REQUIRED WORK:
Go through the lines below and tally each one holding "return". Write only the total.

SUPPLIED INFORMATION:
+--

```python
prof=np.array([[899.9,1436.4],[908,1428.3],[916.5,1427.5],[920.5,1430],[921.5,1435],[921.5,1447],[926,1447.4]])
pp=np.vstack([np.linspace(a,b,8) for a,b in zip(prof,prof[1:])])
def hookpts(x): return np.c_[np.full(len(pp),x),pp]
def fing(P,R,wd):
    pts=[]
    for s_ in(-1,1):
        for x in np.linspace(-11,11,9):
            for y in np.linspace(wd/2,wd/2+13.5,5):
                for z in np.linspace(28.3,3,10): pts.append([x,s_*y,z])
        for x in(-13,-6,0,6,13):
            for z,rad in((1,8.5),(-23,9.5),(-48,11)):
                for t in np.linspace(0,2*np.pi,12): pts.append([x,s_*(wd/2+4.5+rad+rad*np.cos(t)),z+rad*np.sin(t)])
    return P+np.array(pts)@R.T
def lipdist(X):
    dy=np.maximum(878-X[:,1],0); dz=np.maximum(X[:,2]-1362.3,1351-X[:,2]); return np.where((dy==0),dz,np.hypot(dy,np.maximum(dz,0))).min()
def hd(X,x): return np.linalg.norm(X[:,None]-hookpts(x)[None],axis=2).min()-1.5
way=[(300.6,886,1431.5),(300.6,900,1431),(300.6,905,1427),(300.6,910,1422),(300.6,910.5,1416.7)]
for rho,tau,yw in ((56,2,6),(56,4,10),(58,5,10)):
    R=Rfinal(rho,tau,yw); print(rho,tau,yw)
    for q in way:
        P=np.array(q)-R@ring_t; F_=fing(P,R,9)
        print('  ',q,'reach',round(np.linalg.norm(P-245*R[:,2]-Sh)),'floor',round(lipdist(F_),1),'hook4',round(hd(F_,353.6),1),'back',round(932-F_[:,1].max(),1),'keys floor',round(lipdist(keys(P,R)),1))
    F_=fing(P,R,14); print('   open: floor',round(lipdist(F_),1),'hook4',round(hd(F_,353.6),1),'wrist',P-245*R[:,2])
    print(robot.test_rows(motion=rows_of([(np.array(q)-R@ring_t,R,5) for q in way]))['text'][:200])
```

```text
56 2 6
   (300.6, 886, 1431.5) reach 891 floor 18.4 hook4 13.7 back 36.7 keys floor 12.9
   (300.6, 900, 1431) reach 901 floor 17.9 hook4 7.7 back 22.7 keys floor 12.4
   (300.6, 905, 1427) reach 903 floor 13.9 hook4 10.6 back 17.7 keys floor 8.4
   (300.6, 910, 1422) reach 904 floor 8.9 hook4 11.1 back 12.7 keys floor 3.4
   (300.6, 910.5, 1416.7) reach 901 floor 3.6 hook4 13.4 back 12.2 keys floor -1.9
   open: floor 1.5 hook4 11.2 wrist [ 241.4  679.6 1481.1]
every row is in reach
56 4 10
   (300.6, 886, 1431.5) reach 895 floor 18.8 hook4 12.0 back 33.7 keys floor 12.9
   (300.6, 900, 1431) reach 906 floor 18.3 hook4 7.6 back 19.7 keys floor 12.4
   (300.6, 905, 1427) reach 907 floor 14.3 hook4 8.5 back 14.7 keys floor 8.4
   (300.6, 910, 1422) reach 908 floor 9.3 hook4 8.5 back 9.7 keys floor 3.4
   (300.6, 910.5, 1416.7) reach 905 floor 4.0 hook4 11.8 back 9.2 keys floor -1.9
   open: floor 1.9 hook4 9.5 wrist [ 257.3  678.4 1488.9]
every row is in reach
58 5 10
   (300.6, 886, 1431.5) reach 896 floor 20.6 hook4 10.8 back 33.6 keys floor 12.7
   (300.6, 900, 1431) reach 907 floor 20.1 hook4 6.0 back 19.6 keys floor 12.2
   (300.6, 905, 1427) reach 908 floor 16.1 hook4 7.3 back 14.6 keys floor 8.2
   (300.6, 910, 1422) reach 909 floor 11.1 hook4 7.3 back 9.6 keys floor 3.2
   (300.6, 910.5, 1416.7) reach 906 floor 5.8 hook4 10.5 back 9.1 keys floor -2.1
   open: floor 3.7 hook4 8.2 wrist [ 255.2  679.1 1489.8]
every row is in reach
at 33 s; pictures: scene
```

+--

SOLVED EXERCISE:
4